Le vent dont il s’agit, ce vent forcément qui, je dois dire, ne me déplaît pas, c’est celui dont je me trouve pour l’instant, grâce au succès, un peu chargé. Mais, comme je vous l’ai dit, ça donne des résultats, des résultats positifs quand une chose se tient, comme cet écrit que je viens de citer et dont je m’emploierai à ce qu’il se publie quelque part, j’espère dans ma revue. Le vent dont il s’agit, je sais en être responsable. Ce que j’apprécie avant tout dans ceux qui veulent bien gonfler leur voile de ce vent, c’est la façon dont ils l’attrapent, c’est l’authenticité de leur navigation. J’espère, je suis sûr même pour le savoir déjà, que vous en aurez ici des témoignages.

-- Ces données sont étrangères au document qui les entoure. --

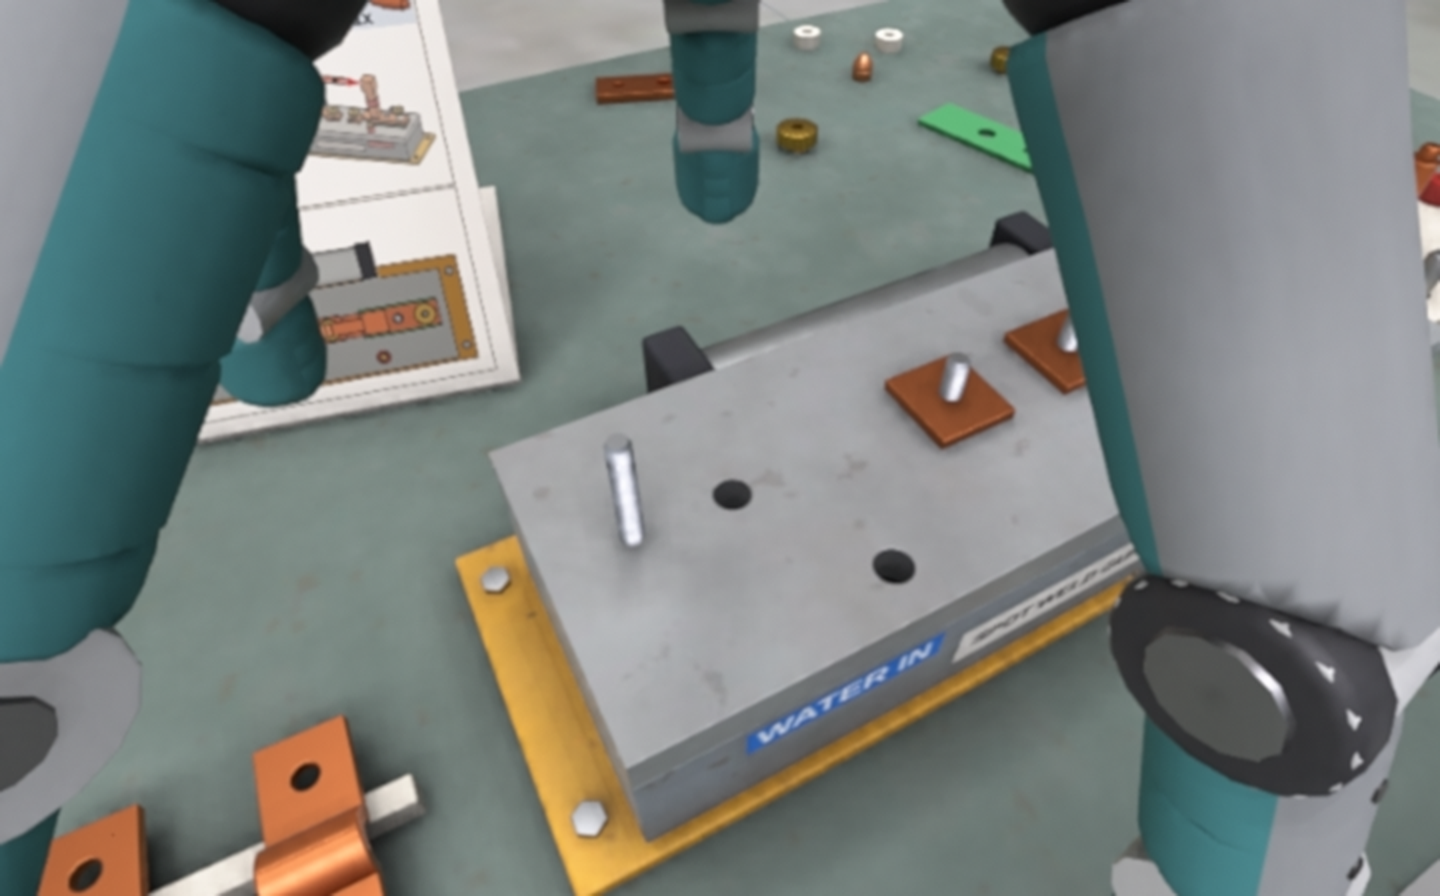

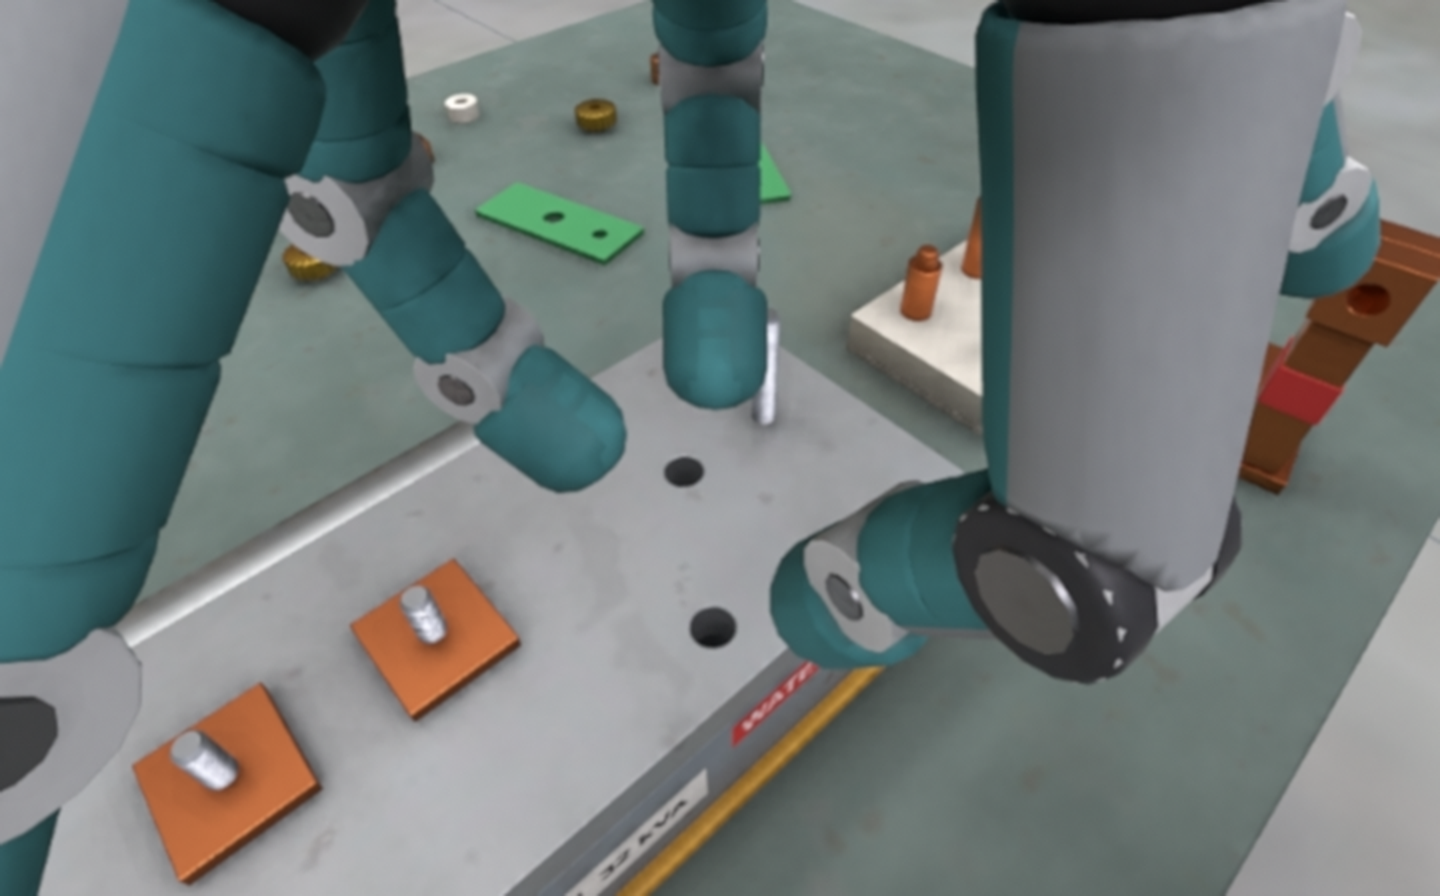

Nous allons commencer aujourd’hui par ce qui en fait l’objet, à savoir ce séminaire sur le réel, dont vous savez je suppose, au moins pour certains, que c’est une des catégories auxquelles je me réfère. Solange Faladé qui est là, qui est une des majeures à savoir prendre ce vent, va présider cette séance et la diriger jusqu’à son terme.